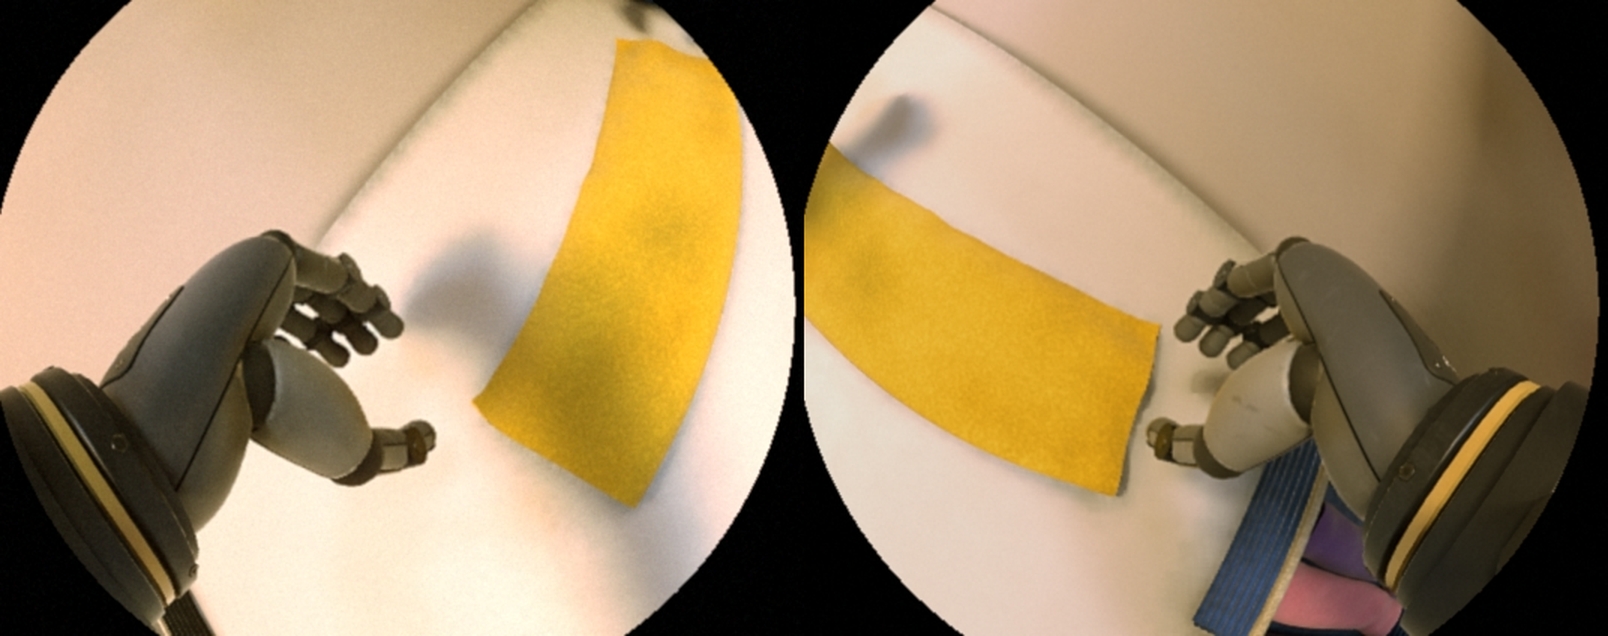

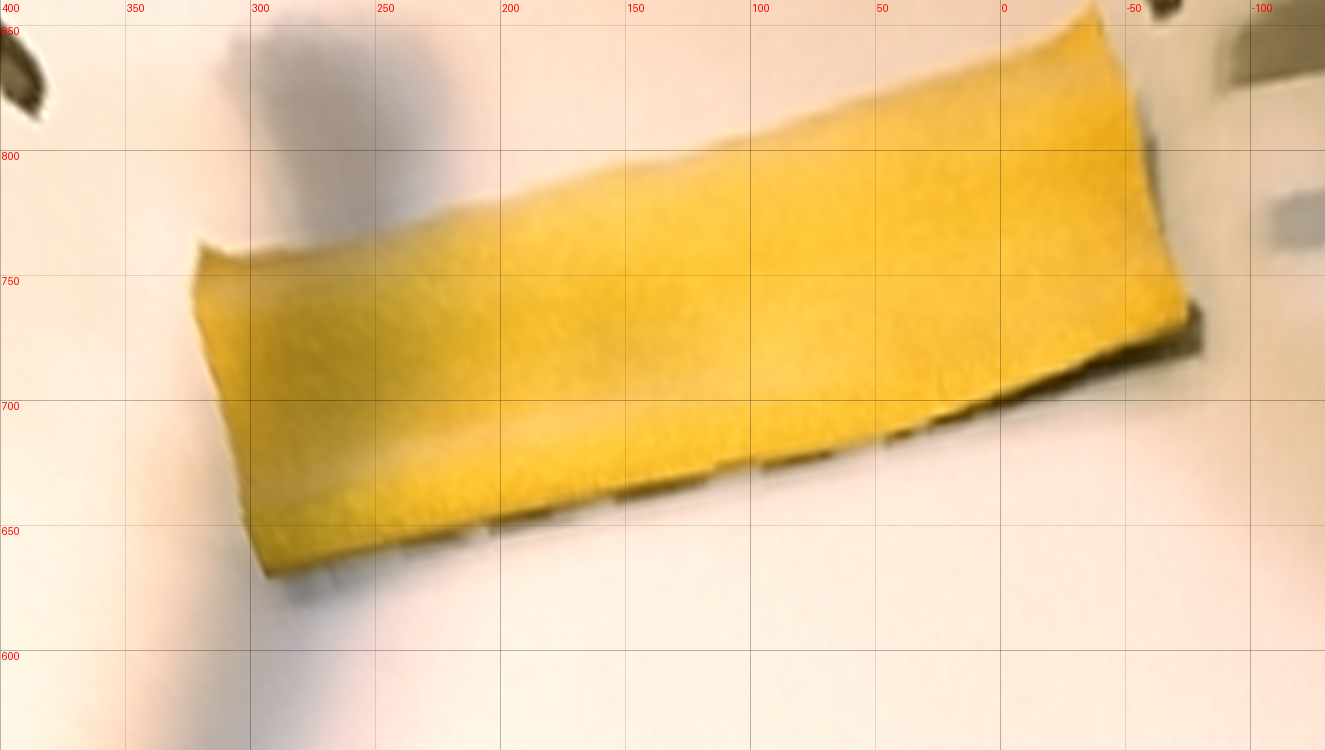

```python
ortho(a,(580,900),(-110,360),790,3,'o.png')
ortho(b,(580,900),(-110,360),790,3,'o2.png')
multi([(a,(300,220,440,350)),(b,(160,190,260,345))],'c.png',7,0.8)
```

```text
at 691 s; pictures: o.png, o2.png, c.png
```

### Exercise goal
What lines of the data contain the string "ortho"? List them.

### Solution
ortho(a,(580,900),(-110,360),790,3,'o.png')
ortho(b,(580,900),(-110,360),790,3,'o2.png')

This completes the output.